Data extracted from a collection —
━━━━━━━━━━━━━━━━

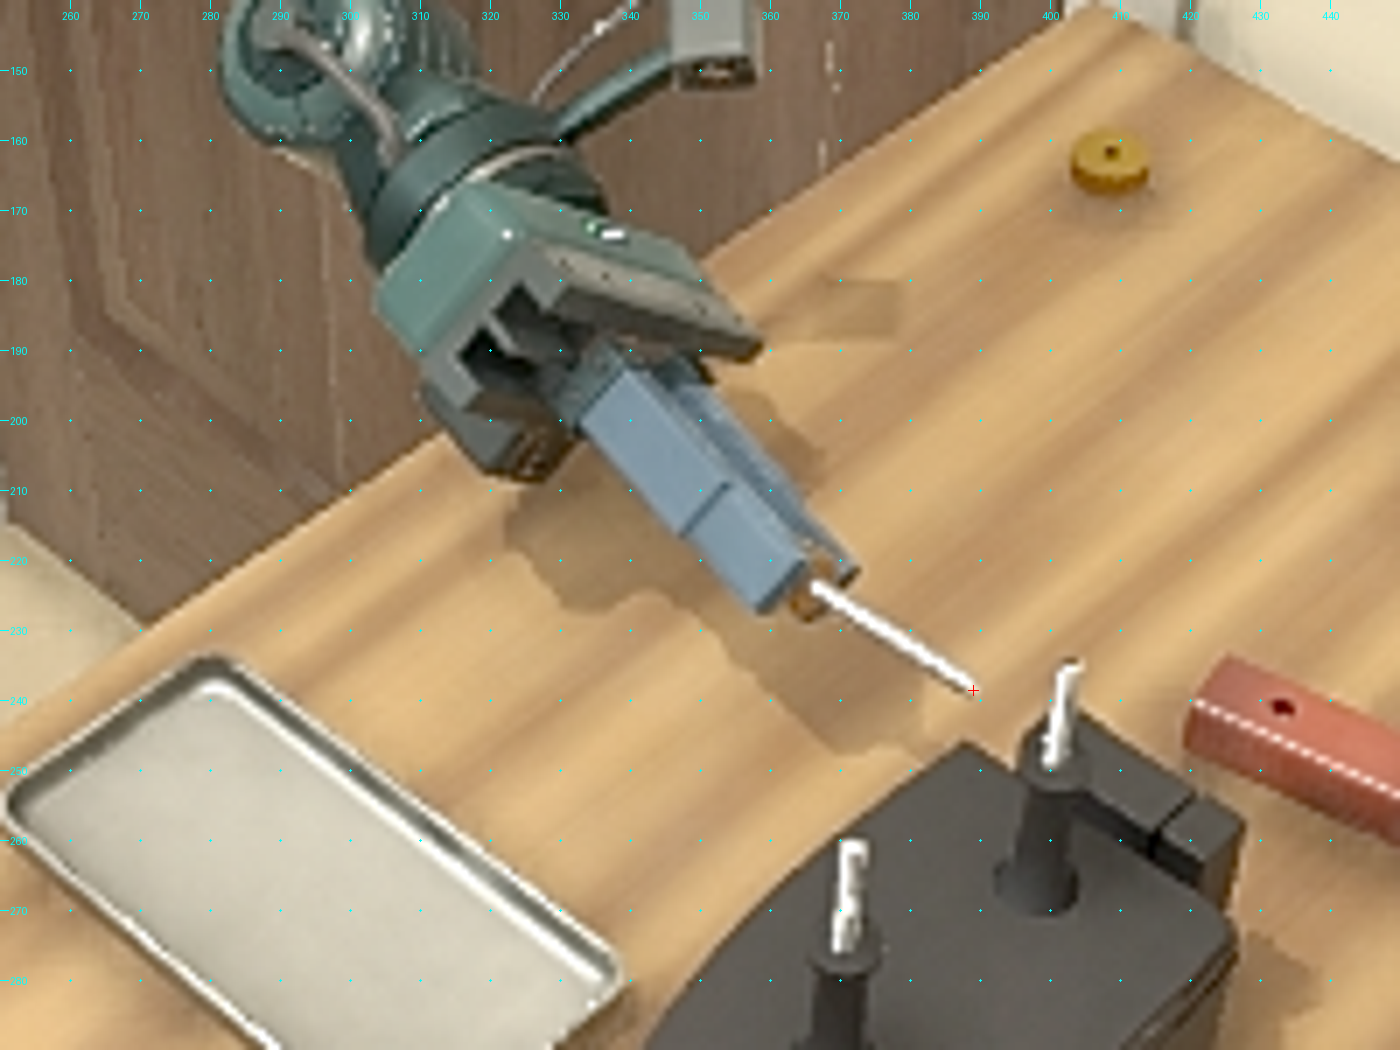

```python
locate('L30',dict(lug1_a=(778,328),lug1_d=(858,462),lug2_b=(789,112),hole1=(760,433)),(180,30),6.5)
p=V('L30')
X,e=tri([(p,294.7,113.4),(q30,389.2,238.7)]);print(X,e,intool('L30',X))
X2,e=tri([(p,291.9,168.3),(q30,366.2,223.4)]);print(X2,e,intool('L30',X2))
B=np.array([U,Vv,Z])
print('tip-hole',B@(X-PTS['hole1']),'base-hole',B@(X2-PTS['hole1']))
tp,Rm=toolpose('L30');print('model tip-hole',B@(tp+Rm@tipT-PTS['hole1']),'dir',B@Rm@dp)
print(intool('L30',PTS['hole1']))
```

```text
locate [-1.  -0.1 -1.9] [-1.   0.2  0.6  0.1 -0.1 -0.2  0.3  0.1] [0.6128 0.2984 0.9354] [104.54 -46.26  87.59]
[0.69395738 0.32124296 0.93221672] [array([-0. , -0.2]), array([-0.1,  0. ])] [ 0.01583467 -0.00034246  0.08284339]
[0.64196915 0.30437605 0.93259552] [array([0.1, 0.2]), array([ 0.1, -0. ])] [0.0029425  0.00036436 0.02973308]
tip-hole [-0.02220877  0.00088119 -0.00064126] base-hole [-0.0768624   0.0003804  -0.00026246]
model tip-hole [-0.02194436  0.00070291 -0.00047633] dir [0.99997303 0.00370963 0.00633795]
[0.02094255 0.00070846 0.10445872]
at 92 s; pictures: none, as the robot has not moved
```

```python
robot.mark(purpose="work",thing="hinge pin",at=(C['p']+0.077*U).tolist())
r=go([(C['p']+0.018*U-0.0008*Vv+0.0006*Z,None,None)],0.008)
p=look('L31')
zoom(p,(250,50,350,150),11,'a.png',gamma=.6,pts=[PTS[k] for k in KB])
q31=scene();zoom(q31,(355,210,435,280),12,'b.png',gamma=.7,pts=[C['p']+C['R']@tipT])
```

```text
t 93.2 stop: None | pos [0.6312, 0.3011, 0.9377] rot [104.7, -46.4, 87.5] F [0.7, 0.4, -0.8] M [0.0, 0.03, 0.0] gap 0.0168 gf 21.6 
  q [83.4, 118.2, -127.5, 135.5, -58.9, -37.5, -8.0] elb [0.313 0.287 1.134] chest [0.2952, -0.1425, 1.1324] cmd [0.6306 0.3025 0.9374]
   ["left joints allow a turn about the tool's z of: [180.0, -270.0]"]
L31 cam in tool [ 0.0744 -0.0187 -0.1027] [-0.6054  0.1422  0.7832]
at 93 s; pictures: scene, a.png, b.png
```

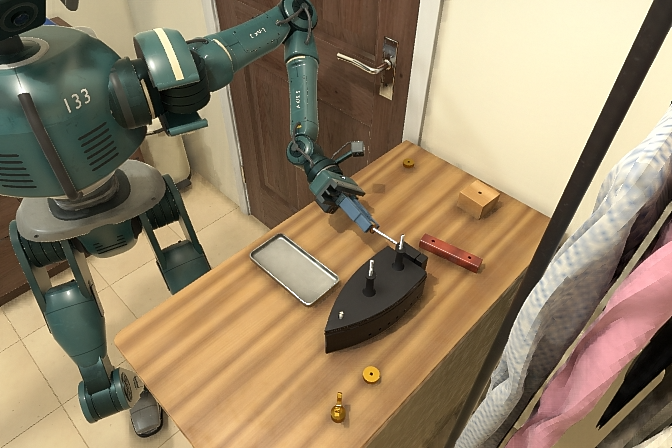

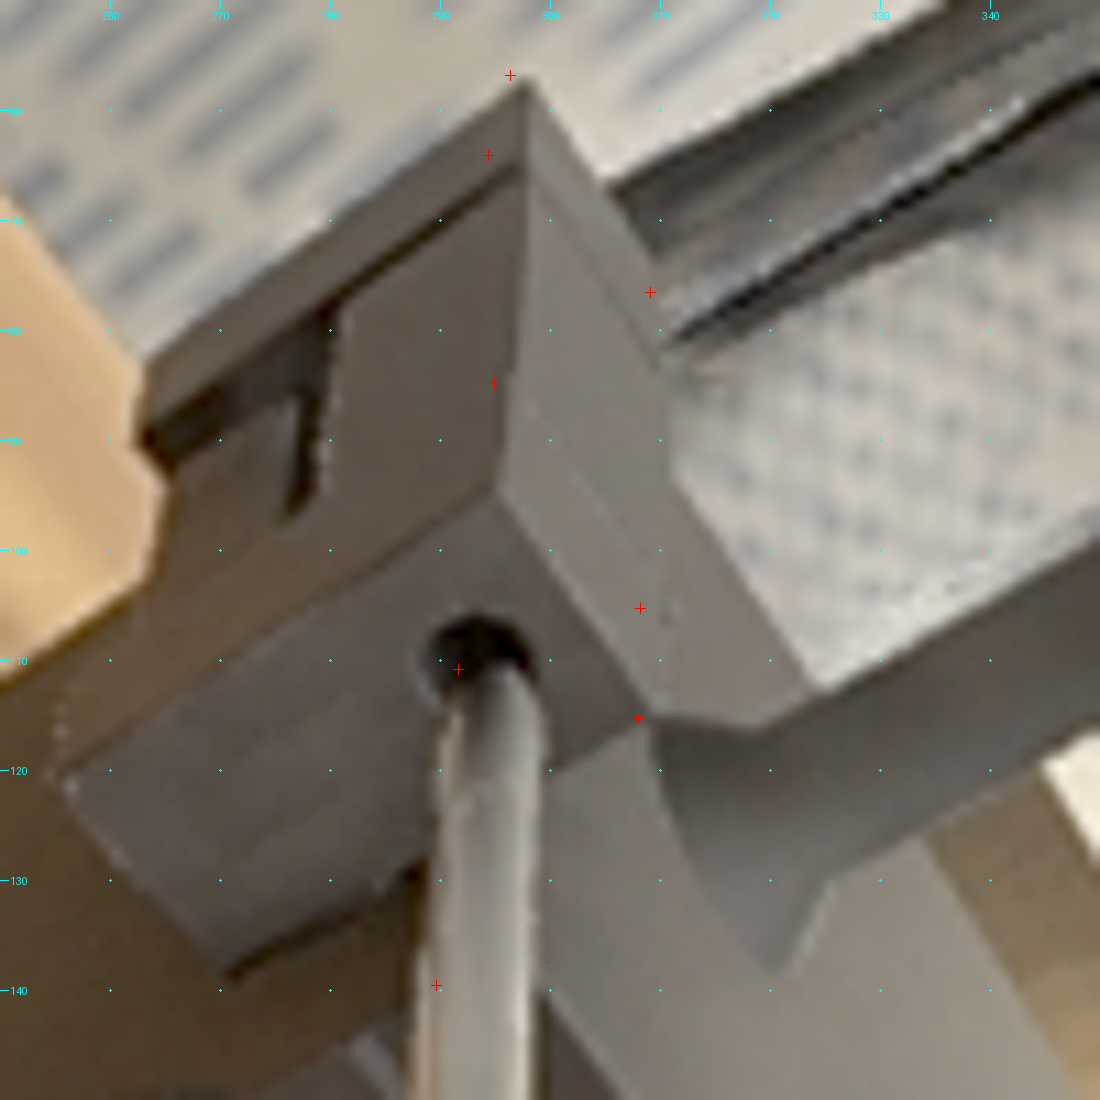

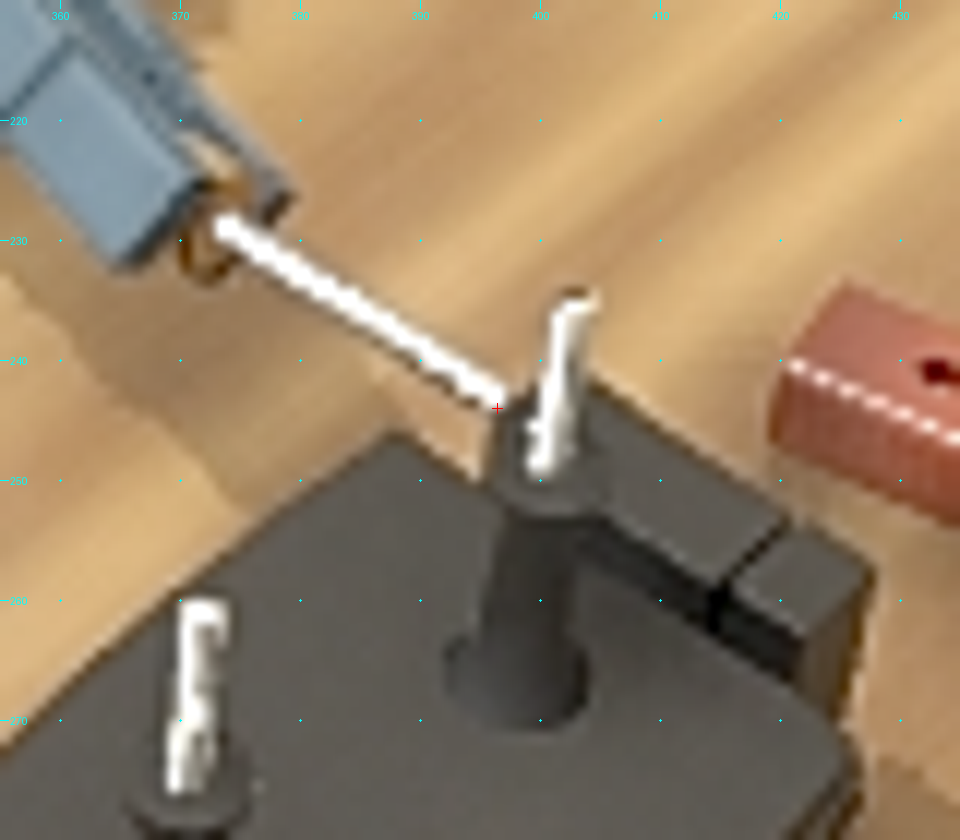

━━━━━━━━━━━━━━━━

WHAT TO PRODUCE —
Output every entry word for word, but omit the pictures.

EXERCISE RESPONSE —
```python
locate('L30',dict(lug1_a=(778,328),lug1_d=(858,462),lug2_b=(789,112),hole1=(760,433)),(180,30),6.5)
p=V('L30')
X,e=tri([(p,294.7,113.4),(q30,389.2,238.7)]);print(X,e,intool('L30',X))
X2,e=tri([(p,291.9,168.3),(q30,366.2,223.4)]);print(X2,e,intool('L30',X2))
B=np.array([U,Vv,Z])
print('tip-hole',B@(X-PTS['hole1']),'base-hole',B@(X2-PTS['hole1']))
tp,Rm=toolpose('L30');print('model tip-hole',B@(tp+Rm@tipT-PTS['hole1']),'dir',B@Rm@dp)
print(intool('L30',PTS['hole1']))
```

```text
locate [-1.  -0.1 -1.9] [-1.   0.2  0.6  0.1 -0.1 -0.2  0.3  0.1] [0.6128 0.2984 0.9354] [104.54 -46.26  87.59]
[0.69395738 0.32124296 0.93221672] [array([-0. , -0.2]), array([-0.1,  0. ])] [ 0.01583467 -0.00034246  0.08284339]
[0.64196915 0.30437605 0.93259552] [array([0.1, 0.2]), array([ 0.1, -0. ])] [0.0029425  0.00036436 0.02973308]
tip-hole [-0.02220877  0.00088119 -0.00064126] base-hole [-0.0768624   0.0003804  -0.00026246]
model tip-hole [-0.02194436  0.00070291 -0.00047633] dir [0.99997303 0.00370963 0.00633795]
[0.02094255 0.00070846 0.10445872]
at 92 s; pictures: none, as the robot has not moved
```

```python
robot.mark(purpose="work",thing="hinge pin",at=(C['p']+0.077*U).tolist())
r=go([(C['p']+0.018*U-0.0008*Vv+0.0006*Z,None,None)],0.008)
p=look('L31')
zoom(p,(250,50,350,150),11,'a.png',gamma=.6,pts=[PTS[k] for k in KB])
q31=scene();zoom(q31,(355,210,435,280),12,'b.png',gamma=.7,pts=[C['p']+C['R']@tipT])
```

```text
t 93.2 stop: None | pos [0.6312, 0.3011, 0.9377] rot [104.7, -46.4, 87.5] F [0.7, 0.4, -0.8] M [0.0, 0.03, 0.0] gap 0.0168 gf 21.6 
  q [83.4, 118.2, -127.5, 135.5, -58.9, -37.5, -8.0] elb [0.313 0.287 1.134] chest [0.2952, -0.1425, 1.1324] cmd [0.6306 0.3025 0.9374]
   ["left joints allow a turn about the tool's z of: [180.0, -270.0]"]
L31 cam in tool [ 0.0744 -0.0187 -0.1027] [-0.6054  0.1422  0.7832]
at 93 s; pictures: scene, a.png, b.png
```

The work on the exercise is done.